Размер шрифта
-
+

Цель поэзии. Статьи, рецензии, заметки, выступления - стр. 12

Возможно. Однако на деле весь «контекст» сплошь и рядом реализуется то в легенде о двадцати не то тридцати тысячах стихотворений Д. А. Пригова (являющейся, по-видимому, его основным произведением), то в опусах Ры Никоновой, заключающихся в произносимом со сцены наборе звуков (порой – режущих ухо, иногда – мелодичных), а в области «визуальной» в произведениях вроде того, что принесли не так давно в поэтический отдел одного «толстого» журнала: это был стишок о дожде, напечатанный для большей выразительности на мелко нарезанных полосках бумаги, должных изображать дождевые струйки…

Прошу понять меня верно: я вовсе не против такого рода экспериментов. Кому-то они нравятся, порою, на мой вкус, и правда получается занятно. Но какое отношение все это имеет к поэзии?

Если допустить, что в таком оформлении преподносится и в самом деле поэтический текст, то речь, образно говоря, идет о гарнире – а то и о блюде, на котором нам его подают. Тот и другое могут быть и впрямь превосходны. Но все ж, согласимся, они не должны подменять собою, если продолжить гастрономическую параллель, собственно куска говядины (не говоря уж о том, что когда хозяйка слишком много говорит о гарнире и сервировке, невольно закрадывается сомнение: а хорош ли бифштекс?).

О наличие «мяса» в предлагаемой кухне – чуть ниже. А пока – об увлечении гарнирами.


Явление это в нашем веке не новое. В русской поэзии оно менее чем за столетие пережило по крайней мере три заметных пика.

Первый – во времена футуристов с их эпатажем и рассчитанными на скандал концертами. Второй – в поэзии 60-х, к которой так и приклеился ярлык «эстрадной». И наконец, нынешний авангардистски-концептуалистский виток. И всякий раз на первых порах вся эта театрализация выглядела и ярко, и освежающе, и захватывающе – а затем скучновато и как-то слишком уж по-коммерчески деловито.

Думается, у этого спорадического увлечения зрелищной, игровой стороной поэтического дела есть вполне объективные причины.

Первая – потребность в рекламе, в привлечении к себе внимания, что вполне естественно для входящего в литературу нового поэтического поколения.

Вторая видится в искреннем заблуждении – в несколько упрощенном, примитивном понимании бахтинского тезиса об игровом начале в искусстве.
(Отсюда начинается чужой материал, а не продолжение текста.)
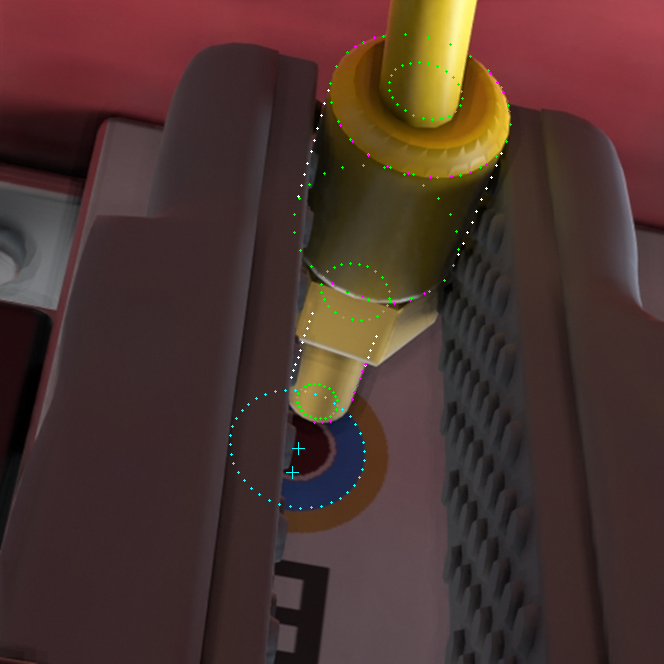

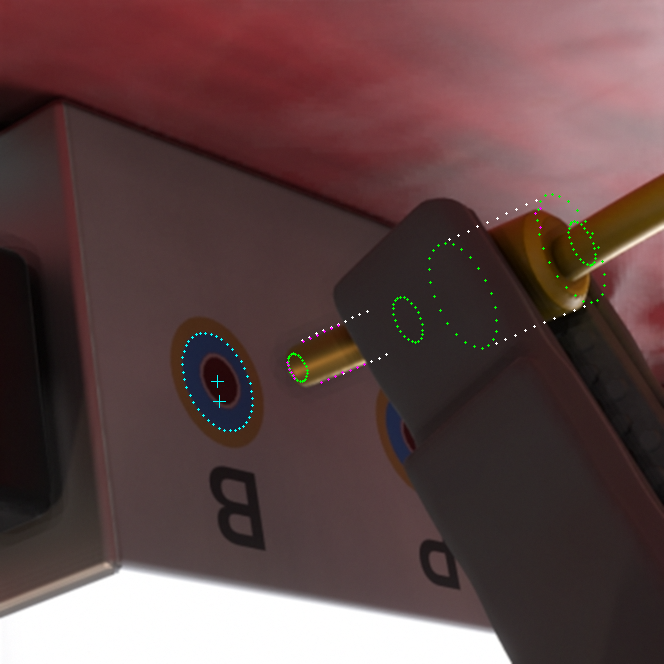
Искусство, разумеется, в некотором смысле игра – а именно в том, что оно отлично от реальной жизни, что оно как бы понарошку. Но отнюдь не в том, что это легкое, незамысловатое и не требующее особых усилий занятие вроде детских игр. И даже в театральном смысле слова подлинное искусство вовсе не любительский спектакль, затеваемый ради интеллектуального времяпрепровождения, но тот, о котором Пастернак писал:

Когда строку диктует чувство,
Оно на сцену шлет раба,
И тут кончается искусство,
И дышат почва и судьба.

Третья причина, увы, совсем обидная и прозаическая: в авангардном и концептуалистском гарнире проще замаскировать свою творческую беспомощность. Ведь занятный и зрелищный «перформанс», как это теперь называется, все же куда легче придумать и изобразить, чем написать одну хорошую поэтическую строчку.

Вот тут и встает вопрос о «мясе»: о поэтическом тексте – том единственном, что на протяжении вот уже тысячелетий только и остается от поэтов. Ведь даже от греческих рапсодов – а их искусство было и вправду синкретическим – если и сохранилось что, то чудом уцелевшие строки да обросшие легендами воспоминания.